Popovich holds court
After making it through two days of in-room quarantine at the NBA’s bubble in Lake Buena Vista, Fla., San Antonio Spurs head coach Gregg Popovich, 71, the longest-tenured and oldest active coach in the league, ran his first practice in more than four months Saturday as the Spurs began preparations for a playoff push. When the season resumes July 30, San Antonio will be 12th in the Western Conference — only a half-game from ninth, where the Spurs would have to be and within four games of the No. 8 spot to force their way into a play-in series.
“I honestly do believe — it’s not just being a loyal soldier of the NBA, I’ve done my share of criticizing here and there when I thought it was necessary — I don’t know where else you would be as safe as we are right now,” Popovich said.
But Popovich's age called into question whether he should be at the restart.
The Centers for Disease Control says people 65 and over can be more vulnerable to the virus. The NBA has three head coaches who have celebrated that birthday; New Orleans’ Alvin Gentry, 65; Houston’s Mike D’Antoni, 69, and Popovich. Pelicans assistant Jeff Bzdelik, 67, and Los Angeles Lakers’ assistant Lionel Hollins, 66, are not at Disney for the restart.

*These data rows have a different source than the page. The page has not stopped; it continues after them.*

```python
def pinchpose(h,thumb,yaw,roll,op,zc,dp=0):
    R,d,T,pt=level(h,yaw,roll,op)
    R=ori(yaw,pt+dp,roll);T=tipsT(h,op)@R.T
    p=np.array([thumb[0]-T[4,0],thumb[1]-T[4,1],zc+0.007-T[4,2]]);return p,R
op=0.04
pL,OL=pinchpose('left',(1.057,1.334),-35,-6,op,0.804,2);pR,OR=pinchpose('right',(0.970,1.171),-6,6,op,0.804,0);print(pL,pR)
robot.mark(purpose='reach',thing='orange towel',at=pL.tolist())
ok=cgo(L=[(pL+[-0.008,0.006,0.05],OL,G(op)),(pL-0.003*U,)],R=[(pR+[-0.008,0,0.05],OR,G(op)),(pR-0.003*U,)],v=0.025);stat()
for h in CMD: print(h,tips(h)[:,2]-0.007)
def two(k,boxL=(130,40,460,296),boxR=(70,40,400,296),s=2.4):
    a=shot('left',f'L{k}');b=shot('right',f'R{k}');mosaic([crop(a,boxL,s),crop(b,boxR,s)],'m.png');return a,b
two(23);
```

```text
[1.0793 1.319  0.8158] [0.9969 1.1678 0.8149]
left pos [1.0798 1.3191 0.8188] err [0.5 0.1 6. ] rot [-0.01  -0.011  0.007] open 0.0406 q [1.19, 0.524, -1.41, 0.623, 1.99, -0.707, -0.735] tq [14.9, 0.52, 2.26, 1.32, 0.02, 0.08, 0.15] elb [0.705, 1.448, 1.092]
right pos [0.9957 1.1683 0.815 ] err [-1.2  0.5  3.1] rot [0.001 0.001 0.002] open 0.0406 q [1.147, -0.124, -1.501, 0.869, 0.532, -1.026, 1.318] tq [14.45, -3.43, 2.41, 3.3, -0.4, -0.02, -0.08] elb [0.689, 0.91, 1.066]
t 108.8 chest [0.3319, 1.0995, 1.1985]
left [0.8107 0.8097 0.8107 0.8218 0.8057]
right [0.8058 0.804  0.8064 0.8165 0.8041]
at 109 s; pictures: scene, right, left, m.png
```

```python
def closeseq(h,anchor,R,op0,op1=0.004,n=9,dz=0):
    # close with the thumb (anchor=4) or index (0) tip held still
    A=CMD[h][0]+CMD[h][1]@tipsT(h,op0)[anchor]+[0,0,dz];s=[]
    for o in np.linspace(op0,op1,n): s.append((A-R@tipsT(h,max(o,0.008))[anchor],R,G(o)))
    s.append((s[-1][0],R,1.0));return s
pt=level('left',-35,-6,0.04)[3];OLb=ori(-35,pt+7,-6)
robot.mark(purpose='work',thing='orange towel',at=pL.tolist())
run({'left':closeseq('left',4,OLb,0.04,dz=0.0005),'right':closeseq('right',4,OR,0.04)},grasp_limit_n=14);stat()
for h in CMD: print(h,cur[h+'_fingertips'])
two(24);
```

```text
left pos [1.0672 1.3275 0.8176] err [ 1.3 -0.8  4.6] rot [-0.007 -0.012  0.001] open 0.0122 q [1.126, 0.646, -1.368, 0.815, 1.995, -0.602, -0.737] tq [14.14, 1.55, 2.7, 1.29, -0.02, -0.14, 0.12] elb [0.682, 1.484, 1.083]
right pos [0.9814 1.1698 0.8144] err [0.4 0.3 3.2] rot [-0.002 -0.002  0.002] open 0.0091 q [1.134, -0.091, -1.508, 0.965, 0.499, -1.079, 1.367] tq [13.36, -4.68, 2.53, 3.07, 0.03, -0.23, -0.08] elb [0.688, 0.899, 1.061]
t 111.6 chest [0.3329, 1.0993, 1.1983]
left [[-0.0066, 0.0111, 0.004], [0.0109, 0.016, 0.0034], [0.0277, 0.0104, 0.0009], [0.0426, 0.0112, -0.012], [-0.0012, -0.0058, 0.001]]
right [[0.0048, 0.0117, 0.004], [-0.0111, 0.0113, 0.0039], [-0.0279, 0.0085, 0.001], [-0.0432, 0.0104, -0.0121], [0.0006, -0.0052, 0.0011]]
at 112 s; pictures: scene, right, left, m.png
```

“If this bubble works, I’m safer here than I would be in Texas,” Popovich said, referring to the state’s rapidly growing infection rate. “And since the decision was made to do this to start the season again, under these circumstances, with all the precautions, what a great opportunity.”
NHRA re-launches season
The NHRA resumed its season Saturday in front of an expected crowd of 3,000 to 4,000 at Lucas Oil Raceway in Indianapolis. Fans were not allowed at Friday’s practice session but returned in a limited capacity for qualifying. NHRA president Glen Cromwell said ticket sales were capped at about 10 to 15 percentof normal capacity. Fans also are expected to attend Sunday’s finals. Most fans wore face coverings on a hot, sun-drenched day, complying with county guidelines, and observed social distancing in the stands, pits and at concession areas. Tommy Johnson Jr. topped Funny Car qualifying. Johnson, the winner in the last race before competition was suspended, had a 3.983-second run at 317.72 mph in a Dodge Charger. “It’s just a great start after such a long layoff and all the uncertainty,” Johnson said. “It’s great to be able to carry the momentum from Phoenix right into this race and not miss a beat. “The guys worked hard those four months so to be able to give them a No.1 qualifier right out of the box and just carry that momentum is really good.” Steve Torrence led in Top Fuel, Jason Line in Pro Stock and Eddie Krawiec in Pro Stock Motorcycle. “The NHRA Task Force spent months going through detail after detail to get this done,” Cromwell told The Associated Press. “It’s been a lot of work the past 3½ months.” . . . The University of Maryland temporarily suspended football workouts after nine athletes and staff members tested positive for the novel coronavirus during on-campus screening this week, the school’s athletic department said. The University Health Center tested 185 athletes and staffers Tuesday and Wednesday . . . Parma soccer club announced a non-playing member of the team tested positive for the coronavirus. The Serie A Italian club said the infected person is asymptomatic and is being isolated according to Italian government protocols. According to the league’s virus protocol, Parma can still play its home game against Bologna in the top tier on Sunday.